5. My mom never let me go to church with my friends that believed differently than we or were a different religion. My friends could come to church with me, but not vice versa. For instance, my favorite neighborhood friend was Luthern and no matter how many times we begged, I could never go to church with her. It would be years before I would step into a Methodist church and TONS of years later before I would attend a Catholic wedding.

6. My life verse is Jeremiah 29:11. That's where it all began for me.

7. I don't read my Bible like I should. I love God's Word and I consider it a love letter to His children, but I tend to take it for granted and not appreciate it or hide it in my heart like I should. I have a bad habit of putting other reading before His.

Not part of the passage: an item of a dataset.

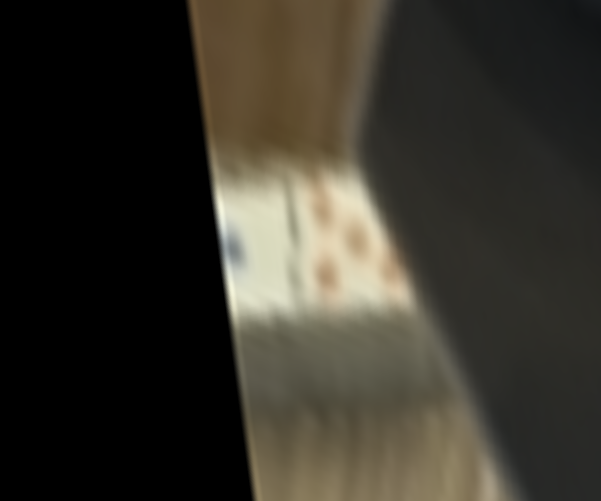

8. In college, God used a very spiritual guy that I went to church with, but didn't know personally, to convince me to leave a dysfuntional relationship that I was in with someone else. At the time, I knew this particuliar relationship was not right for me and I was earnestly praying that God would send me a Chrisitan husband. I thought this guy from my church was him. Wrong. A few months later, I met Wayne. See Jeremiah 29:11.

Wednesday, November 26, 2008

Mirya Carey Quote

Mariah Carey is on the front cover of "Redbook's" December issue. I did not read the entire interview but I thought the following quote was interesting.

Mariah said that she celebrates Christmas with family and friends at her home in Aspen, Colorado. When describing her decorations, she says, "...And we have a manager set up in the front room because, to me, the season is about celebrating, about being with friends and loved ones, but first and foremost it's about the birth of Christ, and I think it's important to remember that."

The interviewer's next question is: "How does that religious aspect of the holiday fit into your celebration?"

Mariah responds, "One year I did a concert for Camp Mariah....that benefits underprivileged children. And every year I work with the foster kids of Denver. We do holiday events for them....Santa comes...."

My question is, did Mariah totally misunderstand that last question or does she totally misunderstand the "religious aspect of the holiday being the birth of Christ"?